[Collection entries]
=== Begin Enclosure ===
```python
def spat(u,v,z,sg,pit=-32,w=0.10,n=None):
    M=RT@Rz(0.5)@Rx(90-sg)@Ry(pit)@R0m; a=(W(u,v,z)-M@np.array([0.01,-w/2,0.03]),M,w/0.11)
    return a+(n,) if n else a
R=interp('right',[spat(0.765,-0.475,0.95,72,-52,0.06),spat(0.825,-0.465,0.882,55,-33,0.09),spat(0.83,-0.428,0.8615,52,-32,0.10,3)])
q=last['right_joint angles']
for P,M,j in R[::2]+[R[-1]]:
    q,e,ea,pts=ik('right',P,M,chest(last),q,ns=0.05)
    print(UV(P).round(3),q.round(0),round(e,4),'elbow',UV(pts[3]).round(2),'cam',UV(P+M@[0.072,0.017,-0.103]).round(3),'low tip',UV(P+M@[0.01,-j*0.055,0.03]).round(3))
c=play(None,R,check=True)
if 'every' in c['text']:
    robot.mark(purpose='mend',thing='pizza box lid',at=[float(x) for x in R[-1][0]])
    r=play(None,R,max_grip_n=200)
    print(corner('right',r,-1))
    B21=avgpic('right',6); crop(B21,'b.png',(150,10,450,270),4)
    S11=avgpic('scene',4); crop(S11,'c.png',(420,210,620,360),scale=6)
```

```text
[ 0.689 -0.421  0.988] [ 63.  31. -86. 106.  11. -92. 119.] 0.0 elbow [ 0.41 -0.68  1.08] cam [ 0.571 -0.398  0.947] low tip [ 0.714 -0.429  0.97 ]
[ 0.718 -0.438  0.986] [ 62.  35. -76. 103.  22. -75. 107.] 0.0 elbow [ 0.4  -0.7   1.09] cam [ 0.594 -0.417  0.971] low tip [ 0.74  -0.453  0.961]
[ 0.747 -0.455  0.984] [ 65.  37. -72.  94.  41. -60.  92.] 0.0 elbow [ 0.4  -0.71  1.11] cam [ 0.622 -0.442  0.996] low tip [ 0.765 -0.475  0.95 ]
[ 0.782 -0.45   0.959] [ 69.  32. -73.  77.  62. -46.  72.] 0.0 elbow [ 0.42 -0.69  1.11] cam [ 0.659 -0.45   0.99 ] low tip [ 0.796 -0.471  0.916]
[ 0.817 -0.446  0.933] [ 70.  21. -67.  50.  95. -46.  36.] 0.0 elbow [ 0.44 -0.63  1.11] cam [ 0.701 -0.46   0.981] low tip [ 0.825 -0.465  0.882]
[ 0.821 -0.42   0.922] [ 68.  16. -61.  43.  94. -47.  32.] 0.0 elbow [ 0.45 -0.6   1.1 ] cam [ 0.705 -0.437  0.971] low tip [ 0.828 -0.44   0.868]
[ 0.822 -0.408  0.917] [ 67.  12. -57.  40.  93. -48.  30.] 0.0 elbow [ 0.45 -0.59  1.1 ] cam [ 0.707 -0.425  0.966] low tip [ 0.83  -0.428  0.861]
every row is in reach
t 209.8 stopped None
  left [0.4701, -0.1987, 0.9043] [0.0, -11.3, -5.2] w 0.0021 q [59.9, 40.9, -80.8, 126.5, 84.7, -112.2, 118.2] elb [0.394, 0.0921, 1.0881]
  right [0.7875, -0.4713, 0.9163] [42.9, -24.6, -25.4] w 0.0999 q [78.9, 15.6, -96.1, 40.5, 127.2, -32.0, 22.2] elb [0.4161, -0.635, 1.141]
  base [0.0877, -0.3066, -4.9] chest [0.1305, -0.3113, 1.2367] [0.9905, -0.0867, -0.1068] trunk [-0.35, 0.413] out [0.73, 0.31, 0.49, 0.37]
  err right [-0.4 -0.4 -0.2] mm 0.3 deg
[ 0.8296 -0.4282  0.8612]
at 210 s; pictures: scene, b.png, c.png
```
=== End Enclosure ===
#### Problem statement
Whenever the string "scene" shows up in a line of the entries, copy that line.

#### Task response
    S11=avgpic('scene',4); crop(S11,'c.png',(420,210,620,360),scale=6)
at 210 s; pictures: scene, b.png, c.png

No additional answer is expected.